Look at this with the Roger Ebert philosophy of rating something on the relative merits of what it’s trying to achieve and it’s a huge success. The original Devil May Cry’s gameplay is a perfect fit for the world of Buffy, and this Fox Studios imitation brand of Capcom’s masterpiece is surprisingly satisfying to play. Land a stake through the heart of a vampire who’s spinning in the air with all the aggression of an LA stunt actor and you’ll be in a heaven that feels incredibly close to the world of the television show it’s trying to replicate.
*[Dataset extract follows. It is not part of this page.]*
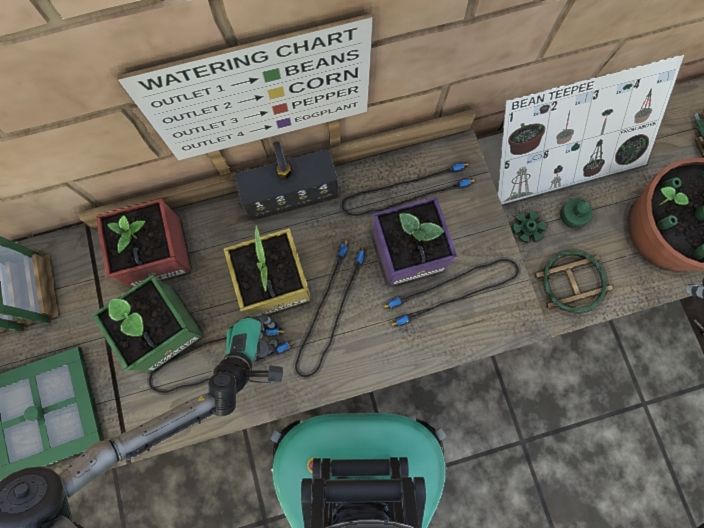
It’s unfortunate, then, that the game also has you spending hours collecting keys for doors and fuses for fuseboxes and levers for broken switches - anyone remember the episode where Buffy does a block puzzle? I guess this item-fetching filler is a natural drawback of this being a budget TV tie-in that needed to have “OVER 20 HOURS OF GAMEPLAY!” in its Game Informer review.

The story here is straight out of the Whedon mid-season template, which certainly isn’t a complaint. The dialogue has a decent number of the corny chuckle-able quips that the show was known for, and the writers somehow managed to work in a bunch risque lesbian riffs that I’m surprised exist in a mid-2000s 20th Century Fox product. My only complaint is that the game never gets meta with itself - not that I love metanarratives or anything, but the show was always down to get outside itself and examine itself in a fun way fitting of its Twilight Zone roots. Sadly, there’s nothing here like the iconic dream or musical episodes, and the game’s all the poorer for it. Go collect another crypt key.

The best thing about Chaos Bleeds? Anthony Head - who played Giles on the show - is the game’s 'tutorial voice'. I have never heard a trained thespian sound so deeply, utterly strained in my life before and it is amusingly unpleasant. You haven’t lived until you’re heard Giles say “Buffy, press the UP D-PAD button to use an item in your inventory, or press SELECT to see this again.” and punctuate it with a huge sigh that the sound techs simply chose not to cut out. Brilliant.